Although massively studied, it is still unclear which step by step conditions or molecular proportions of pro- and anti-apoptotic proteins should be achieved along the several stages of the pathway for the cell to irreversibly commit to death. This has direct implications in clinical applications, for instance in cancer. Cancer cells typically possess innate resistances to both chemotherapy and death-inducing drug agents rendering them almost unaffected to these approaches (Almendro et al., 2013; Fulda and Vucic, 2012; Juin et al., 2013; Lopes et al., 2007). In some cases, resistance arises from specific mutations at the genomic level (Holohan et al., 2013). However, in general, non-genetic factors seem to be the key mechanisms behind resistance to drug and chemotherapy treatments (Cohen et al., 2008; Kreso et al., 2013; Roesch et al., 2010; Roux et al., 2015; Sharma et al., 2010; Spencer et al., 2009). In worse case scenarios these factors can accumulate and eventually persist at the cell population level (Brock et al., 2009; Wakamoto et al., 2013).

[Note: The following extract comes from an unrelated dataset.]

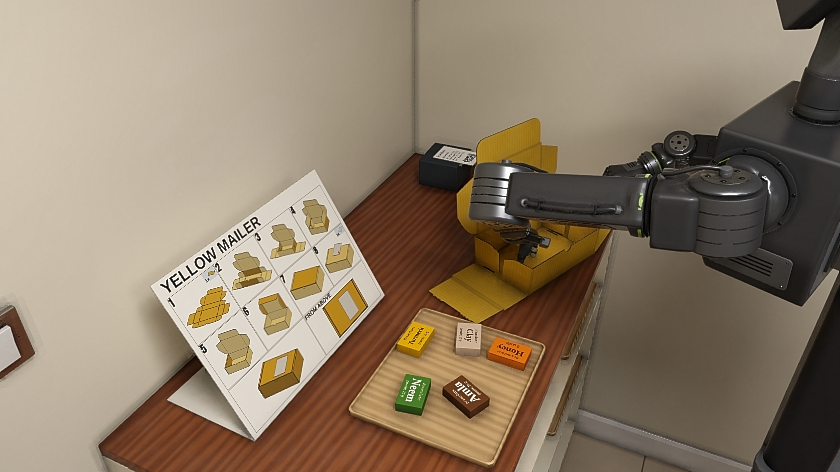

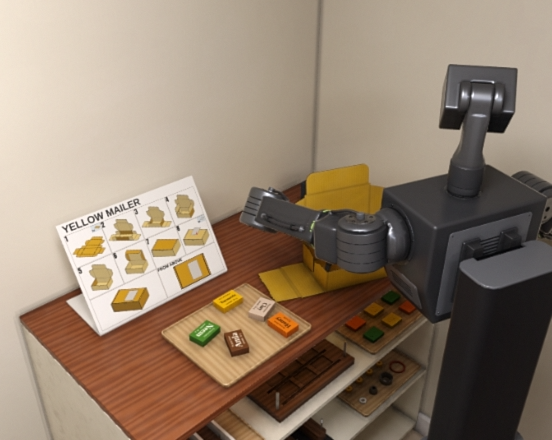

The link between the miss-regulation of apoptosis and the resulting phenotypic impairments make it a very challenging topic in both biology and medicine. One of the major drawbacks is to understand why the phenotypic responses of clonal or sister cells are so highly heterogeneous when exposed to identical death signals (Balázsi et al., 2011). This effect, described as “fractional-response”, is a hallmark of apoptosis and is a topic that has been under intense investigation in the past decades.

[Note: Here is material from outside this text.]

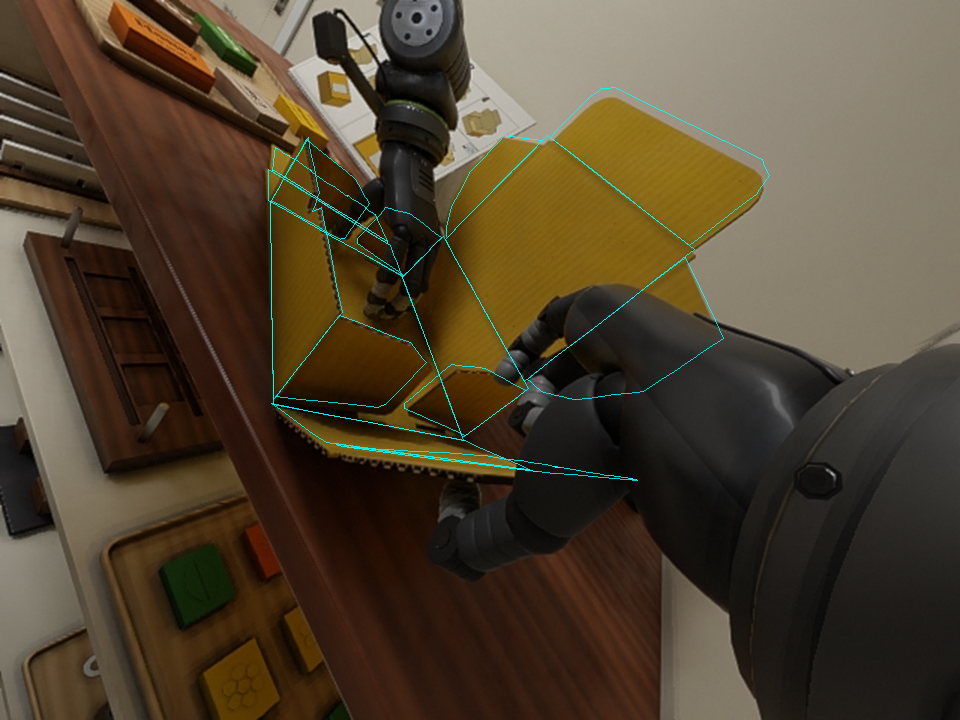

Multiple modeling efforts have tried to bring to light levels of interactions and mechanisms of control that can make cells to choose between life (apoptosis escape) and death (apoptosis commitment). Along the next lines of the manuscript, the role of the most important proteins of the apoptotic system and a proposed mathematical model will be discussed in parallel as an attempt to tackle this question. In chapter 1, a deep inspection of the literature gathered a theoretical scheme of the extrinsic apoptotic reactions and a general explanation on the most relevant biological events is provided. A quick overview of previous models is also given, with a focus on five models that show how the modeling questions in apoptosis evolved in the past two decades. Chapter 1 ends with a simple description of noise in biology, its different sources and the existing strategies to model each noise source. In Chapter 2, the ARROM1 mathematical model is built from the biological information explained in Chapter 1. The signal of the available data set is briefly explained along with some methods to match the model output with the experimental signal information. Arguments are then presented on the hypothesis that the reactions defined in the literature might be incomplete and an extra set of proteins might exist so that model fittings become more coherent with respect to previous parameter values available in the literature. Chapter 3 provides some examples of how the new model version, with two new proteins, reproduces known biological results, validating the model approach. In Chapter 4, the noise sources introduced in chapter 1 are simulated into the model equations and an inspection is performed to verify which of them can reproduce the heterogeneity observed in the data set. Chapter 5 continues with the fits of the entire cell population and the analysis of which resulting distributions in parameter values and initial conditions contain the largest differences between the population of resistant and sensitive cells. Hypothesis are presented for the dependencies that might exist between the new proposed proteins in Chapter 2 and their connection to FLIP or Caspase-8, the two major apoptotic intervenients at the receptor level. Finally, Chapter 6 summarizes the results of this thesis and proposes new directions in the modeling field of apoptosis.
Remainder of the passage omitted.